The following guest post was authored by public-school teacher Valerie Mitchell. 

Some learned to bake sourdough bread. Some took on home improvement projects. However, when it came time for me to choose a pandemic project, I decided to be a precision teacher. Unfortunately, it is not Instagram friendly, so I will simply write about it.

Let me introduce myself. I am a seasoned teacher with thirteen years in the NYC public school system with licenses in French and ESL. In fact, according to the NYC ratings system devised by the infamous Charlotte Danielson, I am even considered a highly effective teacher. I have also had skin in the game long enough to watch the DOE follow many fads, particularly the fad of big data. In fact, I bristle every time a supervisor asks how data informs my teaching. Why? Because I always considered teaching to be an artform – kind of like jazz – more Miles Davis than BF Skinner. So why would I learn a style of teaching associated with a man that some say put his own child in a box?

Like any relationship – it’s complicated. It also involves the baggage you bring to it, and I have some serious baggage. The shame of educational failure is something that haunts me from my own childhood. My first-grade teachers were hippies. My progressive school was somewhat of a cross between an ashram and an elementary school. We had goats in the back yard, yoga classes, and as an added bonus they taught me to play Blowing in the Wind on acoustic guitar. Unfortunately, they never explicitly taught me to read. I distinctly remember when Reading Time was announced. They would take me to a bookshelf filled with children’s books. I vividly remember being confused, and for the life of me could not understand why these nice hippies would not tell me what to do with these little books. To placate them, I would pick one up and stare at the pictures until Reading Time was declared over, and I could finally go back to the main purpose of school – singing more Dylan songs! The following year we moved, and I was put in a public elementary school. Here, my parents were given the unfortunate news that I was a seven-year-old illiterate. They immediately went to the Ed School at the University of Miami and found someone to catch me up. I do not remember exactly what the tutor taught me, but I do have a hazy memory of an elderly woman with a brooch. What my little girl-self did understand was that I was moving rapidly from the worst reading group to the best in the lightning speed of Mercury Morris. Yes, you guessed it, I was finally a Dolphin, that coveted 2nd grade reading group named after the Miami Dolphins during a winning season. I guess it was my winning season too.
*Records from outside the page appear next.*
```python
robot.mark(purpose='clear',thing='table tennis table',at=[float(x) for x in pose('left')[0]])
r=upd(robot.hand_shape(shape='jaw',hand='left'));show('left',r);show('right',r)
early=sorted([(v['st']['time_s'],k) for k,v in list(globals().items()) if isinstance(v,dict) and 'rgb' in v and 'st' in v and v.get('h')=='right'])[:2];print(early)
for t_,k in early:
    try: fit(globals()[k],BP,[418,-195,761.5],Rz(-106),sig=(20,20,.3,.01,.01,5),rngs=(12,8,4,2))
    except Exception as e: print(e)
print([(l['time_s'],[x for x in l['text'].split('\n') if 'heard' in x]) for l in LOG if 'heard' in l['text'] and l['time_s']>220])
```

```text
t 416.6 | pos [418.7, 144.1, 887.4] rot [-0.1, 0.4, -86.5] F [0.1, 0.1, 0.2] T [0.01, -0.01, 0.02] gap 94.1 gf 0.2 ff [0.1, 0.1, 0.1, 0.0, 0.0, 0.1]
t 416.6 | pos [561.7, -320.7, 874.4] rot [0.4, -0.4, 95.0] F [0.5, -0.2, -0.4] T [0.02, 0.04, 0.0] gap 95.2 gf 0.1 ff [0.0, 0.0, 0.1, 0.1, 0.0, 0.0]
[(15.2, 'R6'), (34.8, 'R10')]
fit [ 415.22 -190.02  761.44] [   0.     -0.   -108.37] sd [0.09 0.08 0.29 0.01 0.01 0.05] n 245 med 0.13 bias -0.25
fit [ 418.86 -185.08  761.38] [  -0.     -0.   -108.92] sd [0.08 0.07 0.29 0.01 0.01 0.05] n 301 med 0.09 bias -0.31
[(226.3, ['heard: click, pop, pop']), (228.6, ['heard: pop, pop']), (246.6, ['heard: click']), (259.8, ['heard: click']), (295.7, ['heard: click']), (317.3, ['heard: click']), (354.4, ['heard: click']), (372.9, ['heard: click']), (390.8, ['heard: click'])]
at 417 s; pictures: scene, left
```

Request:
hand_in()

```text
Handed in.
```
Oddly enough, history repeated itself. My son experienced reading problems as well. When his first- grade teacher told me he was falling behind, we did a rinse & repeat.  We spent the summer with my parents in Austin, and this time the University of Texas found us a literacy expert – newly minted from their Ed School. My son worked diligently, so did the tutor. Except that when we returned, he continued to free fall in school. As his elementary school could not get him to read on grade-level either, they immediately made it clear that it was neither their fault nor his – just an unfortunate roll of the biological dice. According to the child study team he had “processing problems” and ADD. In fact, one tutor that I paid a fortune to, told my son point-blank that his brain worked differently than other children’s so he should not feel bad about his reading difficulties.

So what happened? How did two struggling readers from the same family tree get two completely different results. The resemblances are striking.  In both instances, it was caught early. In both instances, the parents sought advice from a respected university. In both instances, the parents were willing and able to get help for their child. But unfortunately, in the second instance there was no elderly lady with a brooch to come to the rescue.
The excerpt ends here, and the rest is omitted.